Interfaculty Institute for Genetics and Functional Genomics, University Medicine Greifswald. Felix-Hausdorff-Str. 8, Greifswald 17475, Germany; Department of Medical Microbiology, University of Groningen, Hanzeplein 1, P.O. Box 30001, Groningen 9700, the Netherlands.
Interfaculty Institute for Genetics and Functional Genomics, University Medicine Greifswald. Felix-Hausdorff-Str. 8, Greifswald 17475, Germany.
J Proteomics. 2019 Feb 20;193:154-161. doi: 10.1016/j.jprot.2018.10.005. Epub 2018 Oct 12.
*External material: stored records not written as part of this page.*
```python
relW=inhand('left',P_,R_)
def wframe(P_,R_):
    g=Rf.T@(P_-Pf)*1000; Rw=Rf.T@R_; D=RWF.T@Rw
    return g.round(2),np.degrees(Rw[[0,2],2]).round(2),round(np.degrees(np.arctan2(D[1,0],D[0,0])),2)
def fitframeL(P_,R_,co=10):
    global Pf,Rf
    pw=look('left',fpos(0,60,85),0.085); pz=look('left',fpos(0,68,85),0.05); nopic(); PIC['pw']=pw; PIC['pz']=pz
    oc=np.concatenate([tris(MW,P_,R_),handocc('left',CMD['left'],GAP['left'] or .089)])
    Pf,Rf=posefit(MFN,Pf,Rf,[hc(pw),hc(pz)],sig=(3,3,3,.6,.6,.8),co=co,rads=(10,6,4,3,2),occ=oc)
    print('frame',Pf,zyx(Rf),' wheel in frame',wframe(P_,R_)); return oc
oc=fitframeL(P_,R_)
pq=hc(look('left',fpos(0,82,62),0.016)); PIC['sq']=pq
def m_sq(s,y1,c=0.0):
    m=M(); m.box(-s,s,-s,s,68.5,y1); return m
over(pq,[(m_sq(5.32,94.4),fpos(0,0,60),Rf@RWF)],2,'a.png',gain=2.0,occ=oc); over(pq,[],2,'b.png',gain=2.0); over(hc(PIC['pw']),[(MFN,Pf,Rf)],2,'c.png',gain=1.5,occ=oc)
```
Methicillin-resistant Staphylococcus aureus (MRSA) originally emerged in nosocomial settings and has subsequently spread into the community. In turn, community-associated (CA) MRSA lineages are nowadays introduced from the community into hospitals where they can cause hospital-associated (HA) infections. This raises the question of how the CA-MRSA lineages adapt to the hospital environment. Previous studies implicated particular virulence factors in the CA-behaviour of MRSA. However, we hypothesized that physiological changes may also impact staphylococcal epidemiology. With the aim to identify potential metabolic adaptations, we comparatively profiled the cytosolic proteomes of CA- and HA-isolates from the USA300 lineage that was originally identified as CA-MRSA. Interestingly, enzymes for gluconeogenesis, the tricarboxylic acid cycle and biosynthesis of amino acids are up-regulated in the investigated CA-MRSA isolates, while enzymes for glycolysis and the pentose phosphate pathway are up-regulated in the HA-MRSA isolates. Of note, these data apparently match with the clinical presentation of each group. These observations spark interest in central carbon metabolism as a key driver for adaptations that streamline MRSA for propagation in the community or the hospital.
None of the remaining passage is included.